The Nirbhaya justice after a gap of seven years certainly does not provide answers to continuing incidents of rape. The interminable time through which it was withheld may go against the presumptive and corrective nature of the verdict itself. It must make us address the faultlines in legal and judicial powers of the Courts. Justice has been delivered to Nirbhaya but that does not allow us the comforts of a safe women-space in the public. Nor does the punishment of the crime, a necessary legal procedure, make us believe in the institution of Judiciary. So the legitimate implications of capital punishment, even though it becomes absolutely necessary a punitive step in view of the crime committed, might not necessarily succeed on every occasion to provide legal respite to mitigate future crimes. It can also fuel deep crisis for distributive justice.
Prioritizing justice for the public as the highest goal of the law over crime control and preventive reforms has become the easy route to maintain judicial sacrality. The preferential treatment of cases violates the public expectation of distributive justice guaranteed under law.
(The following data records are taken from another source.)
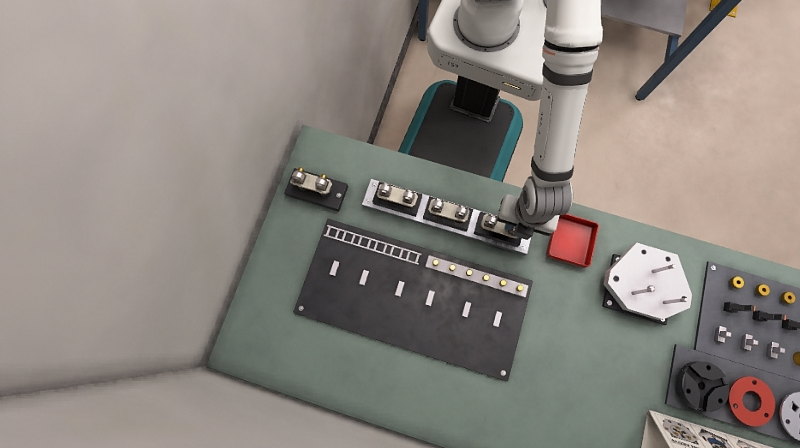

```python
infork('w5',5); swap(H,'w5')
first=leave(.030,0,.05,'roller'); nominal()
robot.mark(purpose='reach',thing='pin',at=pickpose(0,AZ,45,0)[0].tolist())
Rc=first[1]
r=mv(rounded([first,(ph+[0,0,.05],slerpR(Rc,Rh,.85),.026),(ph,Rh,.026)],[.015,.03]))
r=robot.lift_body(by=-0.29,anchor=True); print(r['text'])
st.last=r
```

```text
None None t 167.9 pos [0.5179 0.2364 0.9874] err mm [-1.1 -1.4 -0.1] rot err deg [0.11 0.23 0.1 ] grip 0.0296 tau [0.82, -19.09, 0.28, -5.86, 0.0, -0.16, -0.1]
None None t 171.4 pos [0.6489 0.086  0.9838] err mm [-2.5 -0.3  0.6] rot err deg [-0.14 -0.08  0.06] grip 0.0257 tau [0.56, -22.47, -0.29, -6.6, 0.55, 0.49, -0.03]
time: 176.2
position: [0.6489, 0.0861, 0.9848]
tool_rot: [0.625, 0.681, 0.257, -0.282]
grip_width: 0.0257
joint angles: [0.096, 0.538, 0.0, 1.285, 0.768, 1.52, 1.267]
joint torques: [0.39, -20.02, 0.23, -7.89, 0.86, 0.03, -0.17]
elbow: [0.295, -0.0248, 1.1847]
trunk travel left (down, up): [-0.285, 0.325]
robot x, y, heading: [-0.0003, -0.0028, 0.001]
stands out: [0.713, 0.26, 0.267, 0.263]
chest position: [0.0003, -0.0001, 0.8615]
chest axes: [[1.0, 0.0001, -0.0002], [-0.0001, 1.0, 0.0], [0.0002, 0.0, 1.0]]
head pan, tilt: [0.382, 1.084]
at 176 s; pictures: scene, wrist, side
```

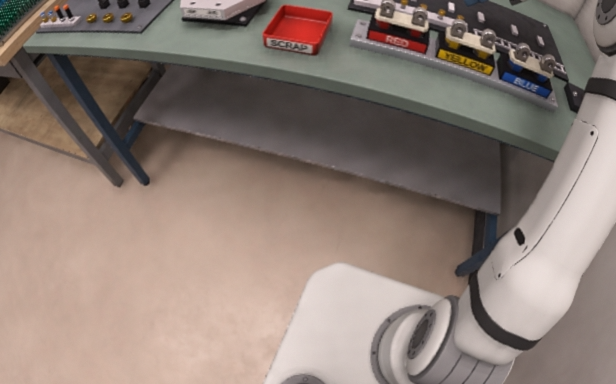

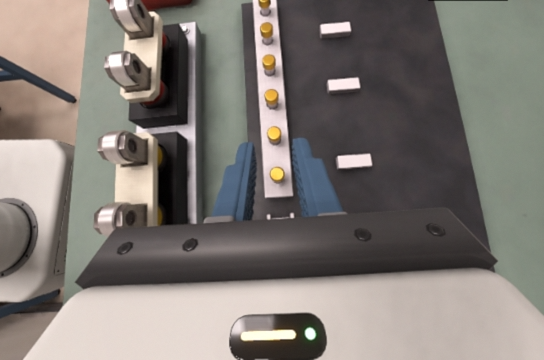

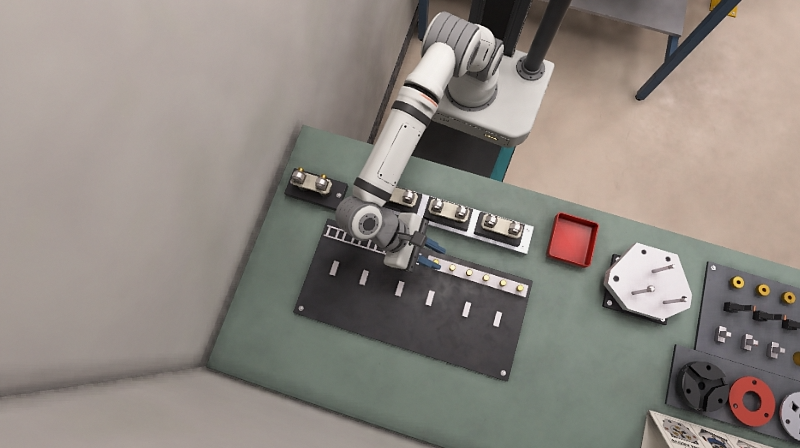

In A Theory of Justice (1971) and Justice as Fairness: Political, not Metaphysical, a 1985 essay, John Rawls prevails upon an egalitarian and libertarian view of social justice and advocates bridging differences and margins through the principle of justice. However, the philosophy of justice even in its broadest sense does not simply indicate the objective of erasing differences or even bringing a balance of harmony and truth against perpetration and violation of humanity but acts as a higher principle and the citizen’s last resort. Constructive mechanisms of punitive measures to prevent the sin in the first place would subsequently reduce the threat of injustice. The easy court orders and criminal tariffs make justice a wholesale product of neo-liberal judicial reforms that democratize and exalt justice instead of demonizing and curtailing the inception of crime. Every movement for We want Justice to a failed critique of rape and an increase in organized criminal behaviour needs to re-position state policies towards the activation of stringent penal rules than on the outcome of the rule of justice. The Nirbhaya rape as a social evil does not come to an end with the Supreme Court’s verdict for execution as a determinative and compelling case. This is because justice cannot be rewritten simply as a retributive closure in history. The verdict’s harsh message celebrates the triumph of justice but not without the human cost of suffering.